To counter this pain, I am taking painkillers that are increasingly hindering my ability to think clearly. Emotionally, these drugs are making me fragile and insecure, and my inability to remember details is only reinforcing this.
Yes, I can understand why Pastor Wurmbrand felt that drugs were the greatest challenge that he had faced in his years of torture. You find yourself in a position when you wonder how successful you are really being in controlling your mind, mouth, or emotions. You simply don’t know. You fear what you might have said but which you cannot remember. You cannot remember Bible verses that were once precious to you. You cannot remember things that you know you should know (right now, for example, I cannot remember how many years Pastor Wurmbrand was in prison. I should know this and I could look it up, but it is good that you know what I am referring to. I simply do not remember if it was 12 or 14 years).
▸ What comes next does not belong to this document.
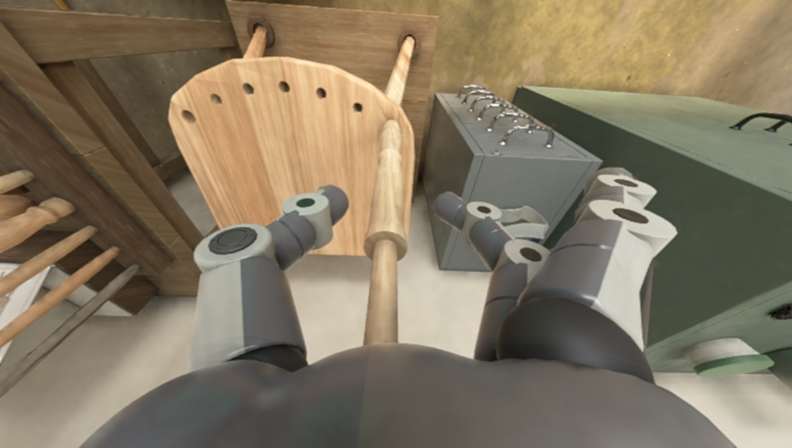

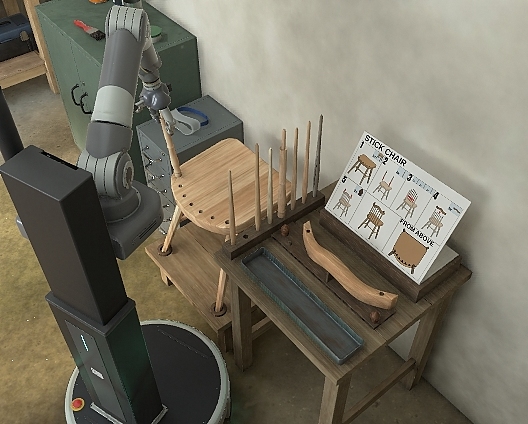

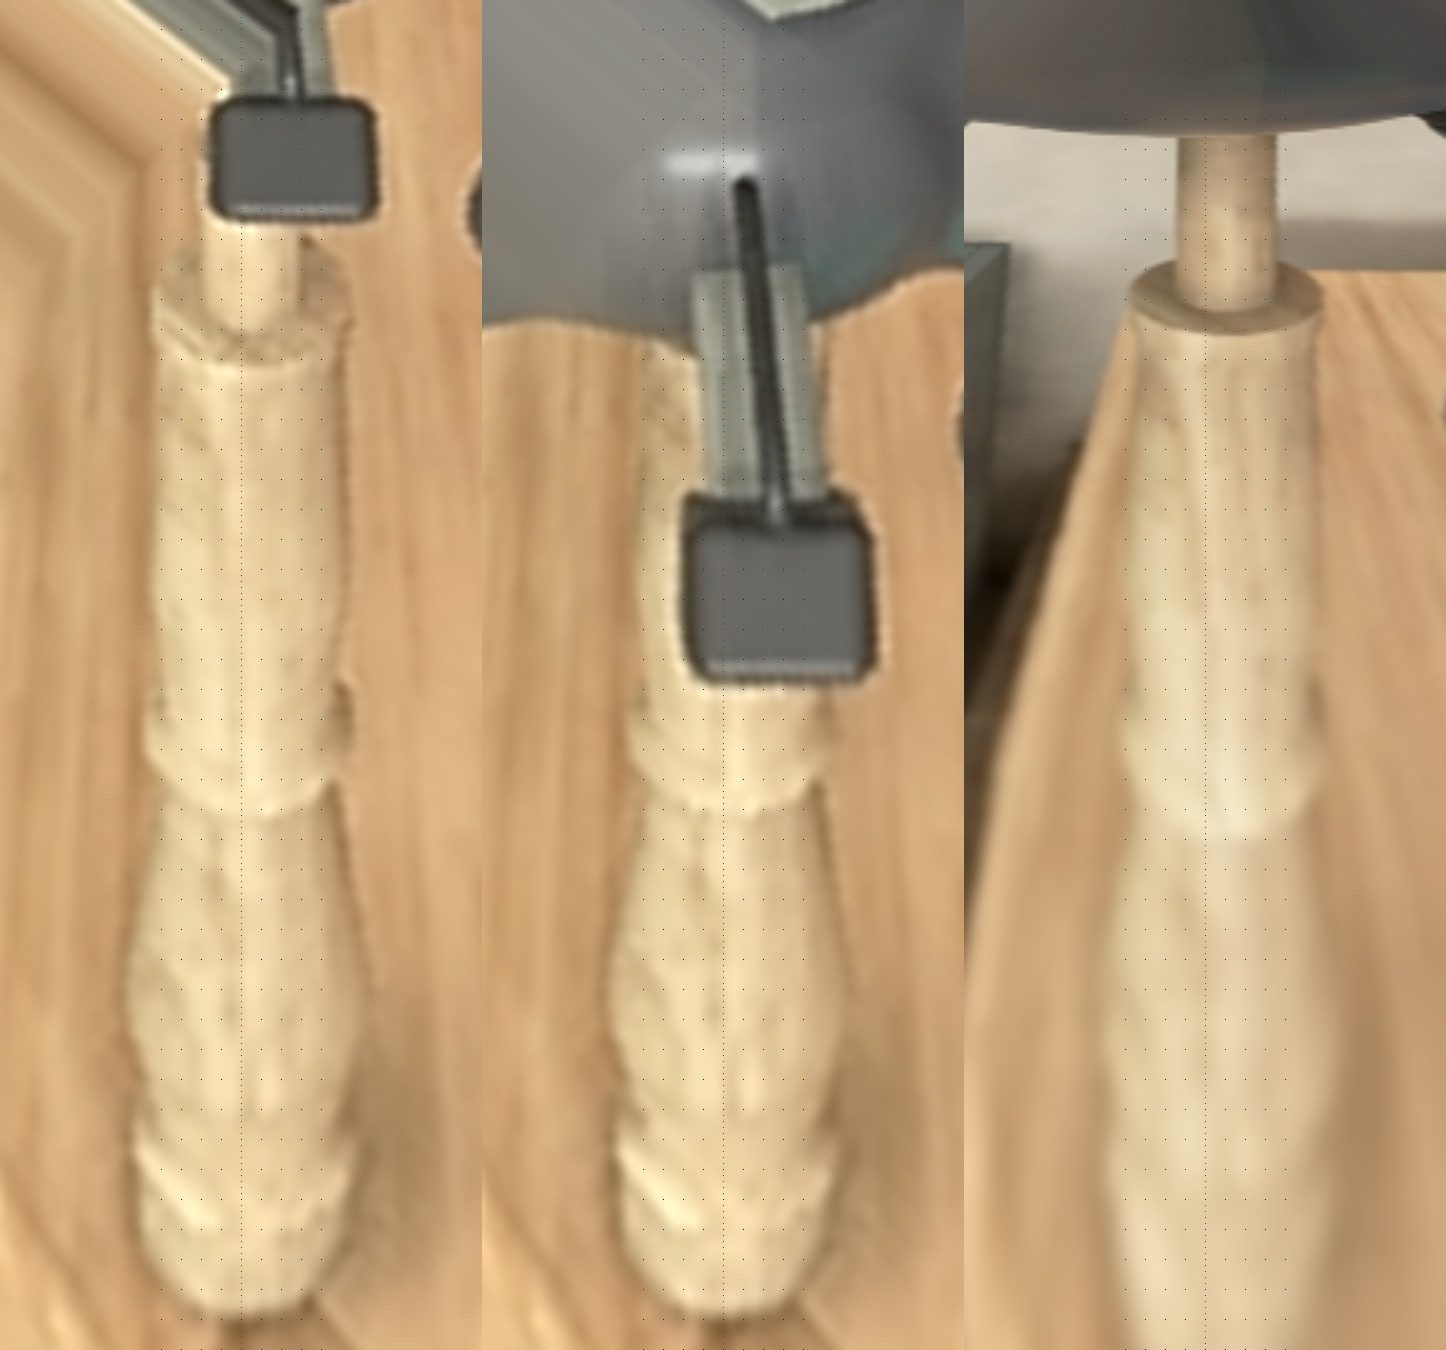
When drugged up, you find it harder to retain one’s confession of faith and truth when you cannot control your tongue. Of course, I am sure of God’s faithfulness at times like this. But drugs make you wonder what is real was real and what was drug-induced. Perhaps your past faithfulness was just a ruse. Guilt becomes a constant companion.
To that end, I ask you to pray for me during this time. More importantly, pray for Christian prisoners who undergo such drug-induced torture daily. For me, there is hope that it will end soon. For many of them, there is no such hope.